Candi MuarojambiKhatulistiwa Hijau, Wakil Menteri Pendidikan dan Kebudayaan Bidang Kebudayaan Wiendu Nuryanti mengaku prihatin karena Candi Muarojambi justru lebih dikagumi orang di luar Indonesia. Untuk itulah, pemerintah sekarang memberikan perhatian lebih besar terhadap pengembangan Candi Muarojambi, baik pengembangan secara fisik maupun secara kajian sejarahnya.

“Bukti nyata Kementerian Pendidikan dan Kebudayaan RI kini tengah membuat buku yang memuat tentang Candi Muarojambi, dengan judul The Lost Kingdom in Sumatera, diperkirakan akan rampung akhir 2013,” kata Wiendu saat berkunjung ke Jambi dalam rangka Lawatan Sejarah Nasional (Lasenas) X Tahun 2012 , Selasa, 9 Oktober 2012.

Menurut Wiendu, untuk mencapai upaya tersebut, harus ada upaya sinergis antara pemerintah pusat maupun pemerintah daerah (Provinsi Jambi dan Kabupaten Muarojambi) serta seluruh pihak terkait.

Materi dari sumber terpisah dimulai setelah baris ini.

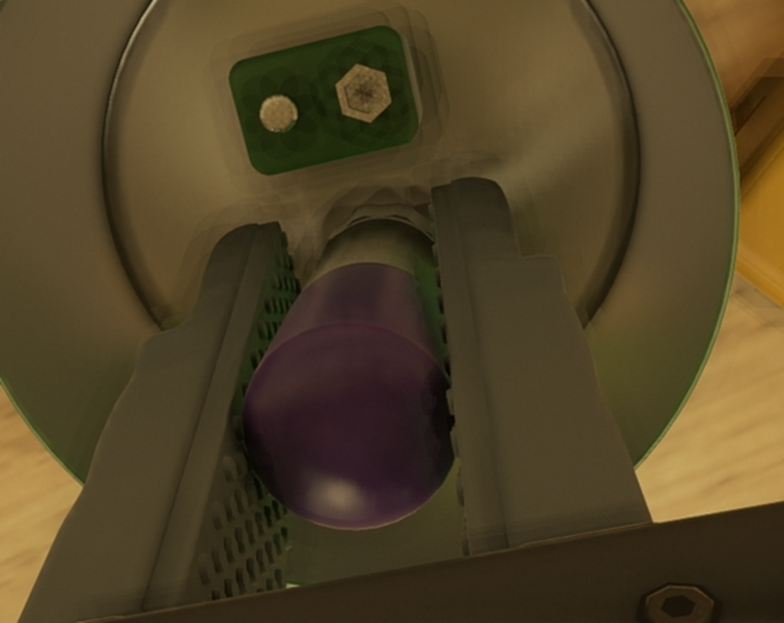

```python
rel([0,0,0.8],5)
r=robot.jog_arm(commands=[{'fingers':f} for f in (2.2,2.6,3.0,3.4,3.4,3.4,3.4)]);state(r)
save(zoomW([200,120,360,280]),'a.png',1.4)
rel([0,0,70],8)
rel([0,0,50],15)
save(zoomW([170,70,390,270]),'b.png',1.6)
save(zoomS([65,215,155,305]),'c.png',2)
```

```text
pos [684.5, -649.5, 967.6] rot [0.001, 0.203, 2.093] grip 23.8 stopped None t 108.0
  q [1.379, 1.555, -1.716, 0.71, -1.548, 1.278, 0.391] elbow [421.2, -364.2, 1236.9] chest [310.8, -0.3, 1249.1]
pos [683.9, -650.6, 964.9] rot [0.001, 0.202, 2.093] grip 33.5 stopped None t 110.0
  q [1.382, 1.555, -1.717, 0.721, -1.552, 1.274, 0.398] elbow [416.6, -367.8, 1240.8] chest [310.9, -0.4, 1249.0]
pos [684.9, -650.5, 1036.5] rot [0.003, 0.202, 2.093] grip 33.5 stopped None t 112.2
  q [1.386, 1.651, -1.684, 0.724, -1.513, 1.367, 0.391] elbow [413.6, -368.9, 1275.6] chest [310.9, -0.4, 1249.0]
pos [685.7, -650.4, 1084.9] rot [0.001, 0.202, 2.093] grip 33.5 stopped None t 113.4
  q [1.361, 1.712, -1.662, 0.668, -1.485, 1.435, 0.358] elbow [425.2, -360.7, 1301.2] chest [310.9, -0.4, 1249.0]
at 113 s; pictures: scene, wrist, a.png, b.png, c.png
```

Wiendu mencontohkan, Subak dengan pengairan dan teras-teras sawah, yang ada di lima kabupaten di Bali, kini telah menjadi warisan budaya dunia setelah diperjuangkan dalam waktu 12 tahun. “Mudah-mudahan Candi Muarojambi bisa menjadi warisan budaya dunia tanpa harus menunggu sampai 12 tahun,” katanya.

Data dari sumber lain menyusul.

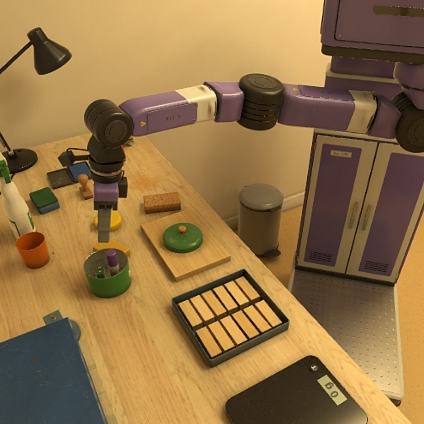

“Keuntungan ekonomi yang didapat dengan ditetapkannya suatu benda atau cagar budaya menjadi warisan budaya dunia sangat besar. Contohnya, revenue diperoleh dari batik setelah ditetapkan menjadi warisan budaya dunia mencapai Rp 1,5 triliun atau meningkat sampai 300 persen,” katanya.

Manfaat lain dari warisan budaya dunia, yaitu manfaat dari segi ekonomi, kebanggaan, citra positif, dan serapan tenaga kerja. Makanya, negara-negara di dunia berlomba-lomba untuk memperoleh warisan budaya dunia tersebut.

Di samping itu, dikatakan Wiendu, manfaat yang bisa diperoleh dari warisan budaya dunia adalah kepemilikan menjadi kepemilikan dunia. Dengan demikian, melekatlah sistem monitoring, evaluasi, pengembangan, dan evaluasi cagar budaya pada dunia, dalam hal ini UNESCO.

Menurut Wiendu, tahun ini, Kementerian Pendidikan dan Kebudayaan mengalokasikan dana senilai Rp 12,5 miliar untuk  pengembangan Candi Muarojambi. Jumlah ini sangat besar karena tahun-tahun sebelumnya hanya berkisar Rp 1 sampai Rp 1,2 miliar.

Dipilihnya Provinsi Jambi sebagai tempat Lawatan Sejarah Nasional adalah atas pertimbangan bahwa Provinsi Jambi memiliki banyak tapak-tapak sejarah mulai zaman kerajaan Buddha hingga zaman perjuangan kemerdekaan.

Gubernur Jambi Hasan Basri Agus menyambut baik upaya pemerintah pusat untuk menjadikan Candi Muorojambi sebagai warisan budaya dunia. Kalau hal itu terwujud, katanya, nantinya Candi Muorojambi dapat memperkenalkan Jambi ke tingkat nasional maupun internasional. Syaipul Bakhori.